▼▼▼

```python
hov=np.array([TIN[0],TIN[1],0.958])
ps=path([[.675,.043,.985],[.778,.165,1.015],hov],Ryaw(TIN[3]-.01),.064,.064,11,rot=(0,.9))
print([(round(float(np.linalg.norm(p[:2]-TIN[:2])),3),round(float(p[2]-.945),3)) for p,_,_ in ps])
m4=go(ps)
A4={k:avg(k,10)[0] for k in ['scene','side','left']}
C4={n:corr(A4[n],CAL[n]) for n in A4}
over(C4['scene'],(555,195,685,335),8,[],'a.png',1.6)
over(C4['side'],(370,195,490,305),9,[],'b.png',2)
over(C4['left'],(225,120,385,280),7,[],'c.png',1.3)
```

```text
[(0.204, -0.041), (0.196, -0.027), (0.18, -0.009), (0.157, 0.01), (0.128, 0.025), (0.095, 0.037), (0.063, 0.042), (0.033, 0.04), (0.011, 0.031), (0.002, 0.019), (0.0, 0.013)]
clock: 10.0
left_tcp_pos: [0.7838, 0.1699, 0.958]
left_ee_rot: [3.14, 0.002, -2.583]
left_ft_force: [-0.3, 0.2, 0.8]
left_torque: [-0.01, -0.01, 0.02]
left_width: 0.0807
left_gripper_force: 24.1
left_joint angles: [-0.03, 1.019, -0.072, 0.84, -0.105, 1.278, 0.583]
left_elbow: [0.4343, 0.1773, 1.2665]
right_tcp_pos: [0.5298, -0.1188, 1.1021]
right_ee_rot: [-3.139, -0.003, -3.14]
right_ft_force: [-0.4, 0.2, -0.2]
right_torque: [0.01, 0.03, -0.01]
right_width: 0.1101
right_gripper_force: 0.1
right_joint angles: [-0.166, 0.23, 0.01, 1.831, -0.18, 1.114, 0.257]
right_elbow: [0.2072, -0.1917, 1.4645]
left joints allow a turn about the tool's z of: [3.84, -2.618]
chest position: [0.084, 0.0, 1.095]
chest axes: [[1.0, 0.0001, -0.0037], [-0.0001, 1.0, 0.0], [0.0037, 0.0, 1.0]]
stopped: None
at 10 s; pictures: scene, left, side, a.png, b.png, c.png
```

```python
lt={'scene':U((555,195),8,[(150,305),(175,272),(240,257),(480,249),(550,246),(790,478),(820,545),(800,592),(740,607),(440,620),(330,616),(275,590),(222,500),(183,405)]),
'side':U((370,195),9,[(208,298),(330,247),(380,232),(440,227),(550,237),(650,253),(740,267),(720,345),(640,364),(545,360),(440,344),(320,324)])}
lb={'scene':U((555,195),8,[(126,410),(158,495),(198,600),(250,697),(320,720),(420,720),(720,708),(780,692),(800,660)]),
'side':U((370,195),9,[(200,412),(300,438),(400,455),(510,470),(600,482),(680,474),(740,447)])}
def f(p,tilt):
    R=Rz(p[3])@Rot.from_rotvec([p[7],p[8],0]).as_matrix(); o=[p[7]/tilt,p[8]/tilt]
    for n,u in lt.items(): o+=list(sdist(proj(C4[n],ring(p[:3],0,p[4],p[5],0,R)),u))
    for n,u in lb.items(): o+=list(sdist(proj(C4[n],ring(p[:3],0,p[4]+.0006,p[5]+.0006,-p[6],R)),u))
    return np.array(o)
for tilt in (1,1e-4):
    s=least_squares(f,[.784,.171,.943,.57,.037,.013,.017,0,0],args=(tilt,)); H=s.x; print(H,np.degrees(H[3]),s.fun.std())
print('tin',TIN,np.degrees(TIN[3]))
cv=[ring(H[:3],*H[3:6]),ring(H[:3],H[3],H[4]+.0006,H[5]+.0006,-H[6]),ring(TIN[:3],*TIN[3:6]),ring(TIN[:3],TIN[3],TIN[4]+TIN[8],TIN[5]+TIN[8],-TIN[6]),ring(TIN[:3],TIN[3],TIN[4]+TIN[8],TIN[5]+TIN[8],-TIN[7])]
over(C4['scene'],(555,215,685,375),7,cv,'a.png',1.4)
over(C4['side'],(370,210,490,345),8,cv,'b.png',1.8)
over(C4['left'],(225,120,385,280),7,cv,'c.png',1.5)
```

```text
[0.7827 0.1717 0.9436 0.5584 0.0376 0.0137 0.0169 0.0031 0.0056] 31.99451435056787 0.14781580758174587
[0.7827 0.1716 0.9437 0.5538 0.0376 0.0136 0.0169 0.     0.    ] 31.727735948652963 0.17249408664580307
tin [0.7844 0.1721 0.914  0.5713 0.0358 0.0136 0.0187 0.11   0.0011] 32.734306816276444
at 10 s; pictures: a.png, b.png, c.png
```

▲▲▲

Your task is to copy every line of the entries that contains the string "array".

hov=np.array([TIN[0],TIN[1],0.958])
    return np.array(o)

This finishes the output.